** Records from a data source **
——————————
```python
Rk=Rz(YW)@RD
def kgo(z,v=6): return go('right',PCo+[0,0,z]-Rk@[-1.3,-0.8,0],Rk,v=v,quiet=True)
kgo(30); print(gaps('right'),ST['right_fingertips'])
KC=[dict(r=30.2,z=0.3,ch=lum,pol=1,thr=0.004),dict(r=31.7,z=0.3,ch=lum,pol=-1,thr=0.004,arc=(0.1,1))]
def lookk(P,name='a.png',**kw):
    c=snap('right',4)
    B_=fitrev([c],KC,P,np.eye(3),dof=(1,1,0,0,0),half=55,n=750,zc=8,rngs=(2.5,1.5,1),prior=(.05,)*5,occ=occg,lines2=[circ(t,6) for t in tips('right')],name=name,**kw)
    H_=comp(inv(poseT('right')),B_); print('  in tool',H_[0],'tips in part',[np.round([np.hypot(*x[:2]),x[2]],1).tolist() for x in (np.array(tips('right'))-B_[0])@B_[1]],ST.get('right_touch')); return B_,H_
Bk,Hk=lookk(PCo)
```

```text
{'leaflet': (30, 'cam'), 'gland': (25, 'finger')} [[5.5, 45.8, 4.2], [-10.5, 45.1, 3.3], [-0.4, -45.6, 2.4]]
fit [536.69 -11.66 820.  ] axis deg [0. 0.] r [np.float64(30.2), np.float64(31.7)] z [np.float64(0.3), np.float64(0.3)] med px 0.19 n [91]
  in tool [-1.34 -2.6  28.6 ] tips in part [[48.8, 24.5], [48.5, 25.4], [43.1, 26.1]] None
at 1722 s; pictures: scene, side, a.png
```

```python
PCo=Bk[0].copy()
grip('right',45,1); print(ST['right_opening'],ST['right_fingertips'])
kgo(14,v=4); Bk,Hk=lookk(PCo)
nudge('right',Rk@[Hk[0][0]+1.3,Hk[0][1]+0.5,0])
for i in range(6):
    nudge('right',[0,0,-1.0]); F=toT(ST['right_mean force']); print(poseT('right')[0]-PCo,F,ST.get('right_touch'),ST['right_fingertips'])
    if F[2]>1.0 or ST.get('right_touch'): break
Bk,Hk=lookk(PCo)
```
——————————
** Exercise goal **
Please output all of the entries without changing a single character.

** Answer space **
```python
Rk=Rz(YW)@RD
def kgo(z,v=6): return go('right',PCo+[0,0,z]-Rk@[-1.3,-0.8,0],Rk,v=v,quiet=True)
kgo(30); print(gaps('right'),ST['right_fingertips'])
KC=[dict(r=30.2,z=0.3,ch=lum,pol=1,thr=0.004),dict(r=31.7,z=0.3,ch=lum,pol=-1,thr=0.004,arc=(0.1,1))]
def lookk(P,name='a.png',**kw):
    c=snap('right',4)
    B_=fitrev([c],KC,P,np.eye(3),dof=(1,1,0,0,0),half=55,n=750,zc=8,rngs=(2.5,1.5,1),prior=(.05,)*5,occ=occg,lines2=[circ(t,6) for t in tips('right')],name=name,**kw)
    H_=comp(inv(poseT('right')),B_); print('  in tool',H_[0],'tips in part',[np.round([np.hypot(*x[:2]),x[2]],1).tolist() for x in (np.array(tips('right'))-B_[0])@B_[1]],ST.get('right_touch')); return B_,H_
Bk,Hk=lookk(PCo)
```

```text
{'leaflet': (30, 'cam'), 'gland': (25, 'finger')} [[5.5, 45.8, 4.2], [-10.5, 45.1, 3.3], [-0.4, -45.6, 2.4]]
fit [536.69 -11.66 820.  ] axis deg [0. 0.] r [np.float64(30.2), np.float64(31.7)] z [np.float64(0.3), np.float64(0.3)] med px 0.19 n [91]
  in tool [-1.34 -2.6  28.6 ] tips in part [[48.8, 24.5], [48.5, 25.4], [43.1, 26.1]] None
at 1722 s; pictures: scene, side, a.png
```

```python
PCo=Bk[0].copy()
grip('right',45,1); print(ST['right_opening'],ST['right_fingertips'])
kgo(14,v=4); Bk,Hk=lookk(PCo)
nudge('right',Rk@[Hk[0][0]+1.3,Hk[0][1]+0.5,0])
for i in range(6):
    nudge('right',[0,0,-1.0]); F=toT(ST['right_mean force']); print(poseT('right')[0]-PCo,F,ST.get('right_touch'),ST['right_fingertips'])
    if F[2]>1.0 or ST.get('right_touch'): break
Bk,Hk=lookk(PCo)
```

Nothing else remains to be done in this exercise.